Images, symbols and meanings are strategically placed in order to generate the desired effect.

Desensitization

In the past, when changes were imposed on populations, they would take to the streets, protest and even riot. The main reason for this clash was due to the fact that the change was clearly announced by the rulers and understood by the population. It was sudden and its effects could clearly be analyzed and evaluated. Today, when the elite needs a part of the agenda to be accepted by the public, it is done through desensitization. The agenda, which might go against the public best interests, is slowly, gradually, and repetitively introduced to the world through movies (by involving it within the plot), music videos (which make it cool and sexy) and the news (which presents it as "a solution" to today’s problems). After several years of exposing the masses to a particular agenda, the elite openly presents the concept to the world and, due to mental programming, it is greeted with general indifference and is passively accepted.

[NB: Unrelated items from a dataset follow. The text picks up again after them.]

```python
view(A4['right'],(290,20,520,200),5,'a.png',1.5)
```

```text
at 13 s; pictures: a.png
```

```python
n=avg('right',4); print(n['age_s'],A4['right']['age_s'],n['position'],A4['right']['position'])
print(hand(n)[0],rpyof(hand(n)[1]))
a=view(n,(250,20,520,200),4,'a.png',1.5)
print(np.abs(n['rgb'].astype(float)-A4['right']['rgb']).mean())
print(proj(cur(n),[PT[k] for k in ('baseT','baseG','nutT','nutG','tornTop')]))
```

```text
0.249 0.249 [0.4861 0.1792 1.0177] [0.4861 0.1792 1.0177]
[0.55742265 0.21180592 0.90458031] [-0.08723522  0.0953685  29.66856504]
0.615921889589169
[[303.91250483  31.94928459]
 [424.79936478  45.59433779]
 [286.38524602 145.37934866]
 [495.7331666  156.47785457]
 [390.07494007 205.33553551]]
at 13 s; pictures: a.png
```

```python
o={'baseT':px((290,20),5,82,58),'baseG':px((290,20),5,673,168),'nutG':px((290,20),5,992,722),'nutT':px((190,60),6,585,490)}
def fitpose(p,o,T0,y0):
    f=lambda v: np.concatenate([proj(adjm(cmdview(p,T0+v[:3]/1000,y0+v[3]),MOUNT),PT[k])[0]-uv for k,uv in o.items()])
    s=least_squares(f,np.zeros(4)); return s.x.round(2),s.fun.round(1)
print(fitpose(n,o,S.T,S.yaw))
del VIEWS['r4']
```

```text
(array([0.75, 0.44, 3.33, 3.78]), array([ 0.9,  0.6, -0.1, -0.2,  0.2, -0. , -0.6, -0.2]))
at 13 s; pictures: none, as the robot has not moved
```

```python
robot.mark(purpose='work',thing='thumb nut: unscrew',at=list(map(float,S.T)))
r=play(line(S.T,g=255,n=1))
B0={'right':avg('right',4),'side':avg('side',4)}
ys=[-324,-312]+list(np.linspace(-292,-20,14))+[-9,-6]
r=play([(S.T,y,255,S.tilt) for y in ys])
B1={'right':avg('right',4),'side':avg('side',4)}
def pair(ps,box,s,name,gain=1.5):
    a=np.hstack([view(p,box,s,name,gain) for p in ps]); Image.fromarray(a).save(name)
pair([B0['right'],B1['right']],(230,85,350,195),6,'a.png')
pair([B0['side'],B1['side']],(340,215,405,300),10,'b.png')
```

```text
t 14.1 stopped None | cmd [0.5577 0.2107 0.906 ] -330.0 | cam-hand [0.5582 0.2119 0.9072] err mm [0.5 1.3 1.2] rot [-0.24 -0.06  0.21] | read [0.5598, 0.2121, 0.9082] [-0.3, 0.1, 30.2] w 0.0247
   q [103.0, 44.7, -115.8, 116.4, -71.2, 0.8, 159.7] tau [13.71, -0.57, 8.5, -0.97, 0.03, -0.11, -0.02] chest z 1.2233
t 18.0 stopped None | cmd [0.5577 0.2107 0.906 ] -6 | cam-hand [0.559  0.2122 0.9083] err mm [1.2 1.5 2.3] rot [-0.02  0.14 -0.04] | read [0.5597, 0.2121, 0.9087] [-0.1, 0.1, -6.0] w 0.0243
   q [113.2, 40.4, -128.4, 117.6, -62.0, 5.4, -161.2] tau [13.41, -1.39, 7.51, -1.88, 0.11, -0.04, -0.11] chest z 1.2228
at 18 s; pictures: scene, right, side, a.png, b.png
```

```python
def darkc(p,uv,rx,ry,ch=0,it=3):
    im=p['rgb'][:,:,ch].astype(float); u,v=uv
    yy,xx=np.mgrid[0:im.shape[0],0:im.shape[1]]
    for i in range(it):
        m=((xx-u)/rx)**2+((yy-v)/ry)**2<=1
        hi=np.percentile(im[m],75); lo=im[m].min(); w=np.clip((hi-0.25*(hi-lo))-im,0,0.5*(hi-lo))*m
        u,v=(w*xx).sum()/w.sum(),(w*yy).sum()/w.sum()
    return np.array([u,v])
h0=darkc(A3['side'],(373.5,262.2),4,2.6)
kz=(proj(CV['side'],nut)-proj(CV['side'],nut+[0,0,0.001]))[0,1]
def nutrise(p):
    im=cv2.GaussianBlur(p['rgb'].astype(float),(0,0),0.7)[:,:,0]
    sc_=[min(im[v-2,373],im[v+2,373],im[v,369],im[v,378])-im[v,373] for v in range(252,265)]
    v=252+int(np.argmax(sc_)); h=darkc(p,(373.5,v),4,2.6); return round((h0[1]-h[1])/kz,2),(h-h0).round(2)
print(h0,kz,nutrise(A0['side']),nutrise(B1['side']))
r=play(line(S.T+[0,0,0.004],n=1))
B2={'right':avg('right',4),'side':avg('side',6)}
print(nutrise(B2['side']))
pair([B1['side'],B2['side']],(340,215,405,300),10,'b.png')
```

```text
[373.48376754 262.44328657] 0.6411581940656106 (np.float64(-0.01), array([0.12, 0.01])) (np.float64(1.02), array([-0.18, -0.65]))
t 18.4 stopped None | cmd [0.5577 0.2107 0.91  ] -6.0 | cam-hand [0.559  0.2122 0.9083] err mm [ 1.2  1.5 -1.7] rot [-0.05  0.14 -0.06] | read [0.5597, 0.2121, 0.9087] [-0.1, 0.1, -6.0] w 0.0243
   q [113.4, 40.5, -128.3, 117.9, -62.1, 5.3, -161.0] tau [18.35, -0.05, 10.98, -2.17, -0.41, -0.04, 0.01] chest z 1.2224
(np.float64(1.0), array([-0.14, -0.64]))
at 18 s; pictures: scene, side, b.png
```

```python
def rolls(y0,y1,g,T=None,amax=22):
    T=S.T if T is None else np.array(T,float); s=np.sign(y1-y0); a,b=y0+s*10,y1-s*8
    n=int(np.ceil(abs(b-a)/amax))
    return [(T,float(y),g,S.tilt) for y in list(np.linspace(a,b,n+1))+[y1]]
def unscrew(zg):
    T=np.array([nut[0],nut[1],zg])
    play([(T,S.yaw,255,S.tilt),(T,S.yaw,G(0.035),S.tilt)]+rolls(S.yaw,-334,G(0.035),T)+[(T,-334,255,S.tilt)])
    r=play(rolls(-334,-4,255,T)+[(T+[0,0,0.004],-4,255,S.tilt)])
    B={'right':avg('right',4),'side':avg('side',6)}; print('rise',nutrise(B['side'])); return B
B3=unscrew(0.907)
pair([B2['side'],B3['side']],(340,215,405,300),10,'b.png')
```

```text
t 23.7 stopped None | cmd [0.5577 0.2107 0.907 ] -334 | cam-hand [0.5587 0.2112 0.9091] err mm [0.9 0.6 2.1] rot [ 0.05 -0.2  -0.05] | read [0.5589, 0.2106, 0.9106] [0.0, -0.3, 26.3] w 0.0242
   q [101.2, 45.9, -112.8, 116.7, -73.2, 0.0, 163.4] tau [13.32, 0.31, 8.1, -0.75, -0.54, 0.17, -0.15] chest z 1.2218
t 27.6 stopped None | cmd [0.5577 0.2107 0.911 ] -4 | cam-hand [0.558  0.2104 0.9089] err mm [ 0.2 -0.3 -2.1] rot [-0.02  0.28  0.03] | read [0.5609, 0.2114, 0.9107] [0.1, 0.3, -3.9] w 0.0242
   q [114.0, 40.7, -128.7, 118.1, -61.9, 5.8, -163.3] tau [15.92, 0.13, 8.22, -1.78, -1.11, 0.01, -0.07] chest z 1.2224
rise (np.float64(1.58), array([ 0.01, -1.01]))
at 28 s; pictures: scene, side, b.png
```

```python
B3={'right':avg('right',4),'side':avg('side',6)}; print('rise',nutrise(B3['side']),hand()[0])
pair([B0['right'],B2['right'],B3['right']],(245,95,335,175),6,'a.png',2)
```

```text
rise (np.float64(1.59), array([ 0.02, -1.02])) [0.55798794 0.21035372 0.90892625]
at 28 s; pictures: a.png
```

Predictive programming is often found in the science fiction genre. It presents a specific image of the future – the one that is desired by the elite – and ultimately becomes in the minds of men an inevitability. A decade ago, the public was being desensitized to war against the Arab world.

Today, the population is gradually being exposed to the existence of mind control, transhumanism, and an Illuminati elite. Emerging from the shadows, those concepts are now everywhere in popular culture.